- Known for: Being accused of witchcraft in 1729
- Criminal charge: Witchcraft
- Relatives: Ole Alvern (brother)

= Brita Alvern =

Norwegian woman accused of witchcraft

Brita Alvern was an alleged Norwegian witch. She was accused of sorcery in 1729, in one of the last witch trials in Scandinavia. As the documentation of the trial is incomplete, it is unknown whether she was executed or not. Her trial is regarded as notable, as it illustrates the witch trials at the outbreak of a new age and a conflict between a public that still believed in witches and authorities that had become skeptical despite the law.

==The case==
Brita Alvern was put on trial and accused of witchcraft at Indredale Skipreide in Sunnfjord on 19 February 1729. She was reported by the bailiff Hugo Friderich Mortensen upon the request of the parish vicar and the public. She denied the charges. When the bailiff applied to the higher court for permission to pursue the case further, he was met with the reply that if he wished to do so, he must do so on his own responsibility and risk his reputation, because witch trials were nonsense which were infamous for having led to the condemnation of innocent in the past. The bailiff had the support of the church, which he pointed out, but was met with the reply that the church was not to be involved in such matters.
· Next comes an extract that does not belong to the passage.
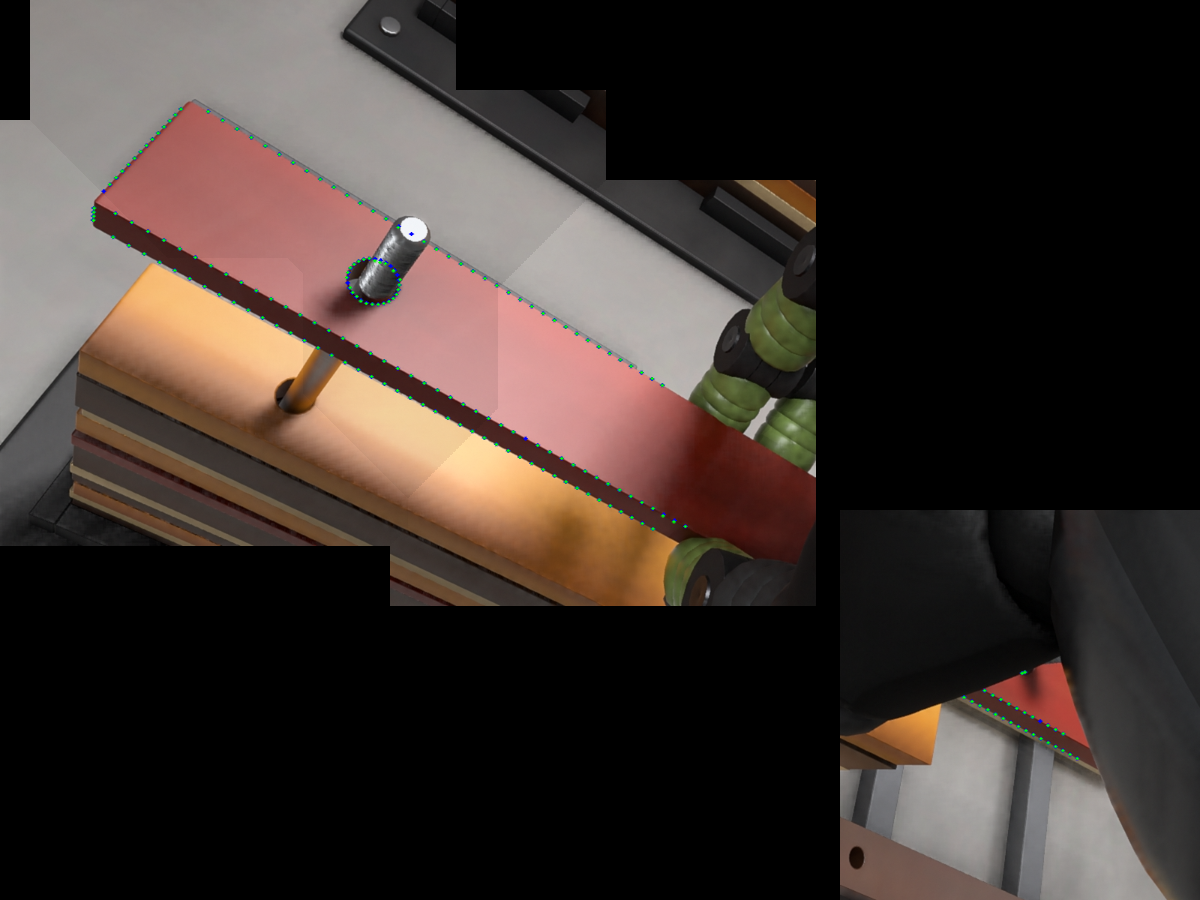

Nevertheless, on 9 August 1729, Alvern was put on trial, now together with her brother Ole. This time, Brita Alvern confessed to having met Satan in the shape of a human with red claws, who had given her the ability to inflict sickness upon humans and animals, while Ole confessed to having been given the ability to cure gout and bleeding. The bailiff again applied to the higher authority to pursue the case further. This time, he was met with the reply that if it was necessary to continue, he should do it quickly.
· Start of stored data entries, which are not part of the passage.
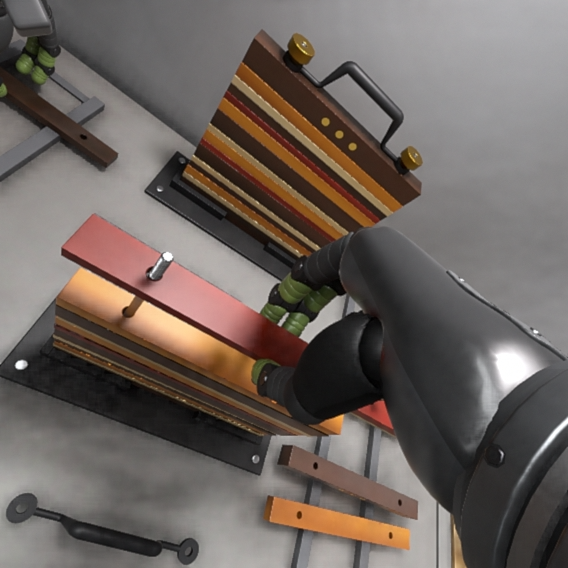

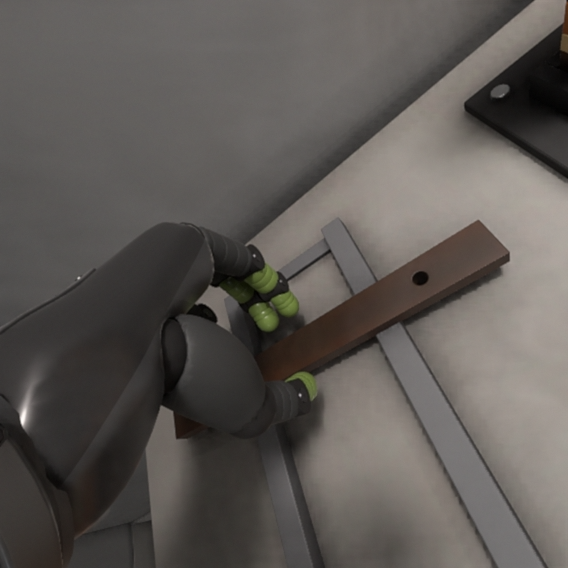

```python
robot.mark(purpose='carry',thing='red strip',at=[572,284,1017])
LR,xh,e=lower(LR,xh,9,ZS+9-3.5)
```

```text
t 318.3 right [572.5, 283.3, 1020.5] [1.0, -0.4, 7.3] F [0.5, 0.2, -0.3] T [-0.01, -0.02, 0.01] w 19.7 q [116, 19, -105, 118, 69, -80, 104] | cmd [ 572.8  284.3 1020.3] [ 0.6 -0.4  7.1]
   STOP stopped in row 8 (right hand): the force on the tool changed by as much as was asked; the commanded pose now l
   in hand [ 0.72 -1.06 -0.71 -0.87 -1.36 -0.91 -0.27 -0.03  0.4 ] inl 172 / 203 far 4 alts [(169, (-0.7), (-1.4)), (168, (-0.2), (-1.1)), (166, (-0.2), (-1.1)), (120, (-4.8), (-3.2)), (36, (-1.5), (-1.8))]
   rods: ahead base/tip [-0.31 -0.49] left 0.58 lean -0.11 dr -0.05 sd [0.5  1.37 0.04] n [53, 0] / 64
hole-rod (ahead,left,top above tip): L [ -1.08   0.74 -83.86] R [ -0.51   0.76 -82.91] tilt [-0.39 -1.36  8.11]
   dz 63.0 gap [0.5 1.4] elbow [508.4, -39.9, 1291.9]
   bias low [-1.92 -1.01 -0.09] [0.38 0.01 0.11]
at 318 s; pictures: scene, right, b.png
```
It is not known what happened after this, because the documents of the rest of the trial are missing. As Brita and Ole had confessed to their guilt, they were might have been sentenced to death. If so, they were likely the last people in Norway to have been executed for sorcery. The next year a woman named Siri Jørgensdatter confessed to being a witch, but the court decided that Siri Jørgensdatter had made up the story, and the case was therefore dismissed. The same could have happened to Brita and Ole.

==Context==
This was not the last witch trial in Norway: in 1732, six people in Romsdalen county were sentenced for sorcery, though they were not executed, and in 1754, Susanne Monsdatter was tried in Hordaland. The 18th-century Norwegian witch trials, however, either did not lead to death sentences, or the documentation appears to have been missing. The last confirmed execution for sorcery in Norway was that of Johanne Nilsdatter in Kvæfjord in Troms in 1695.